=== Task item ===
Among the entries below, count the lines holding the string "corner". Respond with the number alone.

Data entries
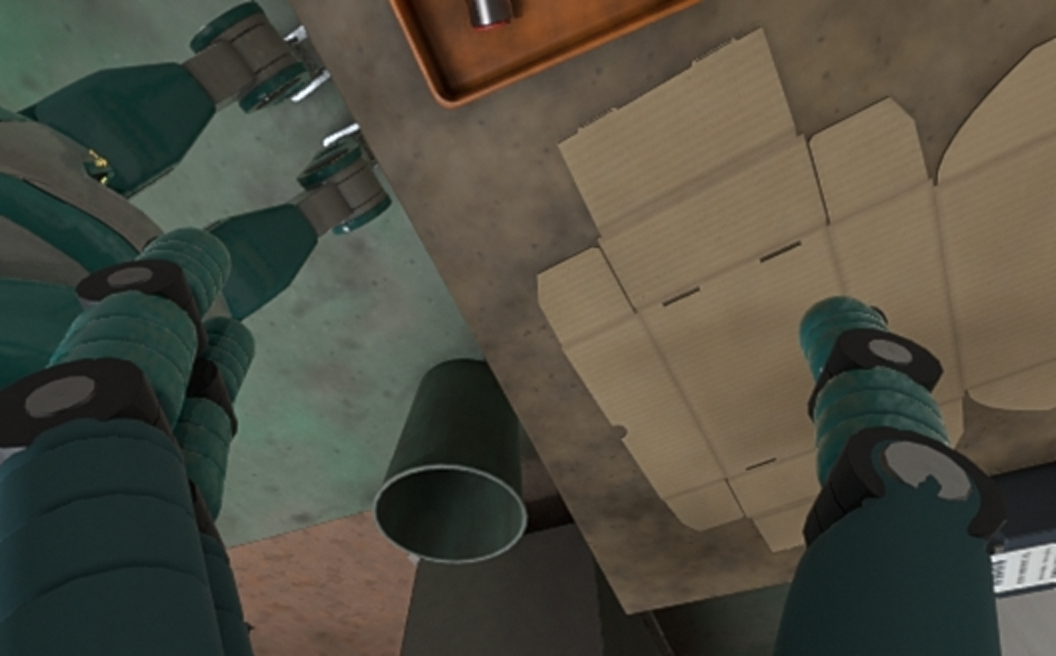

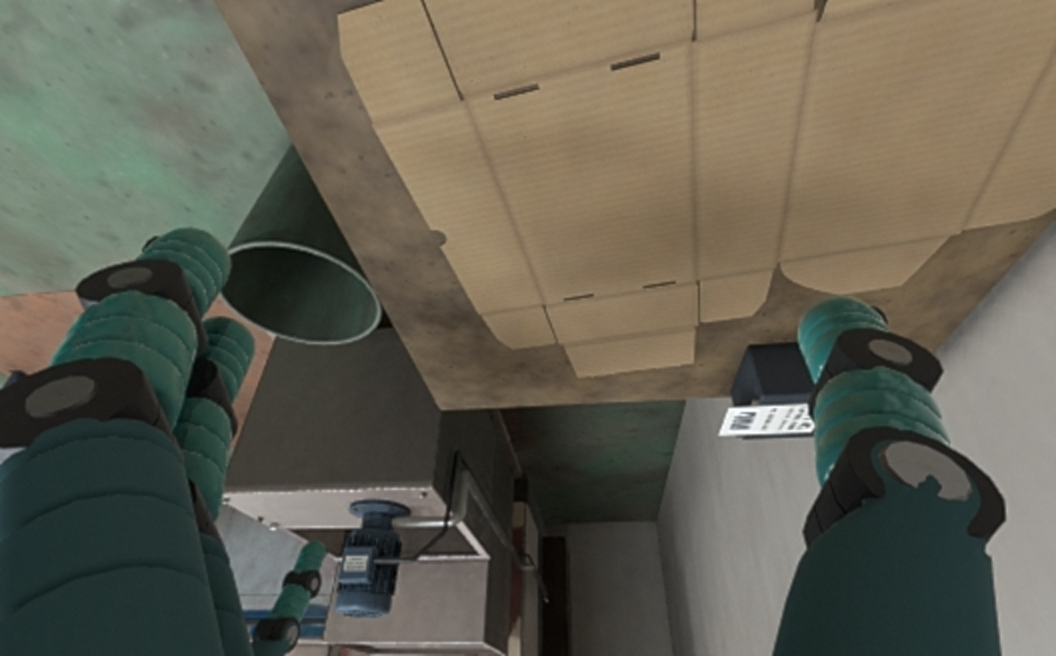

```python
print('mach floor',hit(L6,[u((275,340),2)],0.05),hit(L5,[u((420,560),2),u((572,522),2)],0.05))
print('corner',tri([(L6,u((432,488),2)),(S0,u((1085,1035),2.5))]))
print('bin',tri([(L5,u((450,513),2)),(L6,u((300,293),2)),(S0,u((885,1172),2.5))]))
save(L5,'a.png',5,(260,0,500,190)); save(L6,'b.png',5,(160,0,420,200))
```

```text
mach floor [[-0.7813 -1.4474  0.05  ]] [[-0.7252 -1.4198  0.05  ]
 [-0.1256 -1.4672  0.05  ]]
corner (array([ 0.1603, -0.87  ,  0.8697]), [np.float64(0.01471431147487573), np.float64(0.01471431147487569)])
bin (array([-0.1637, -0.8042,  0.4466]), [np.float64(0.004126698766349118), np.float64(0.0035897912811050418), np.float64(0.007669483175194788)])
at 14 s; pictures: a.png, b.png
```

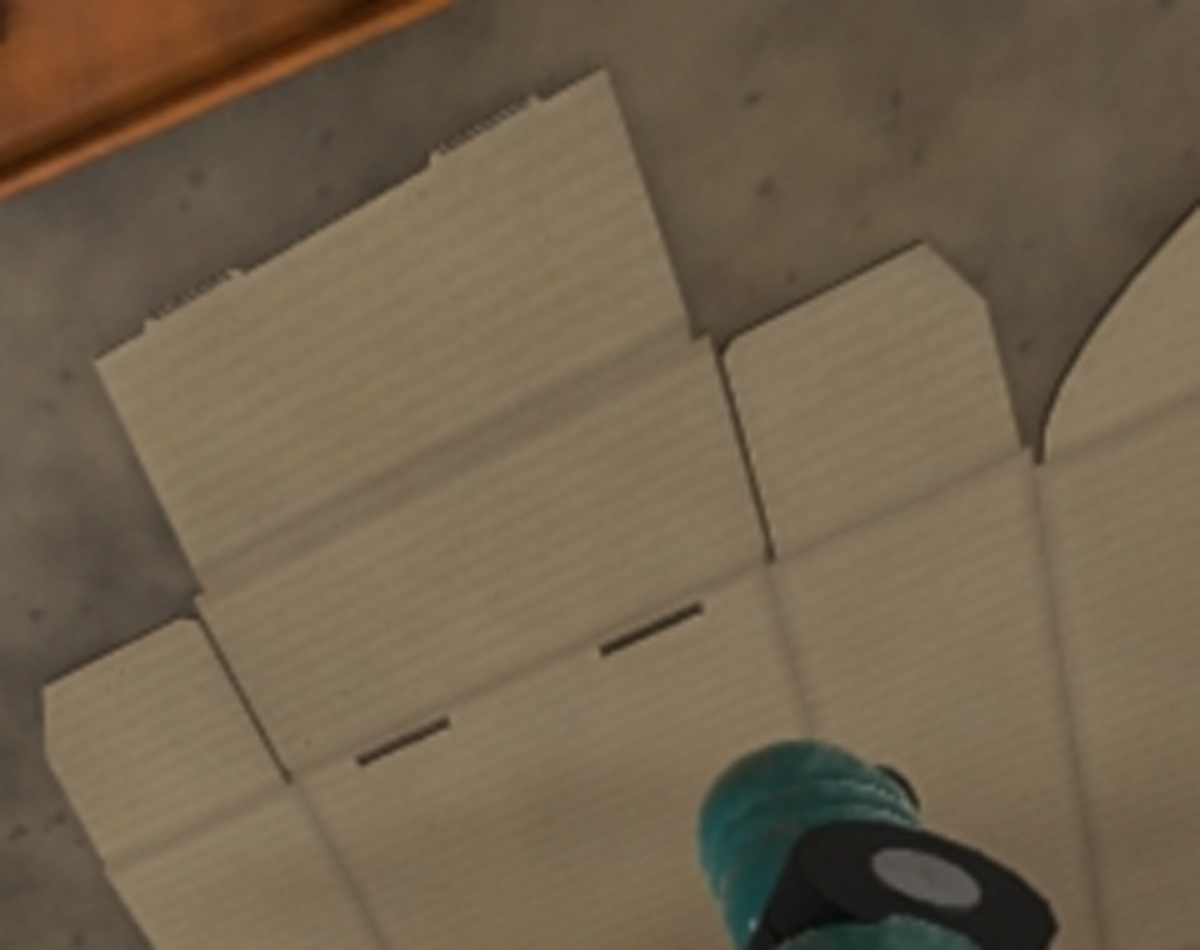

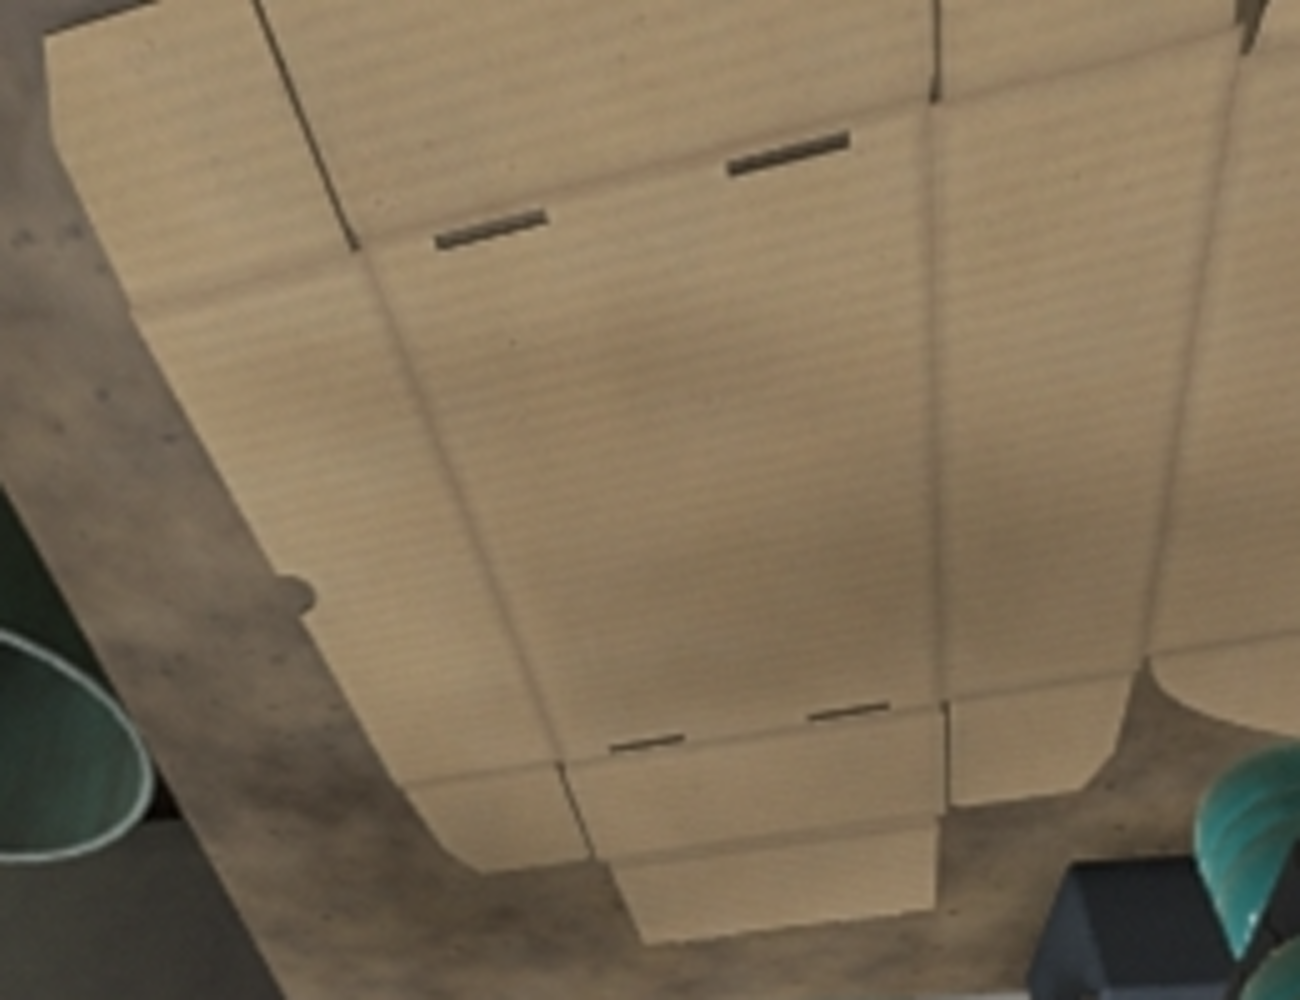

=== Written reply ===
2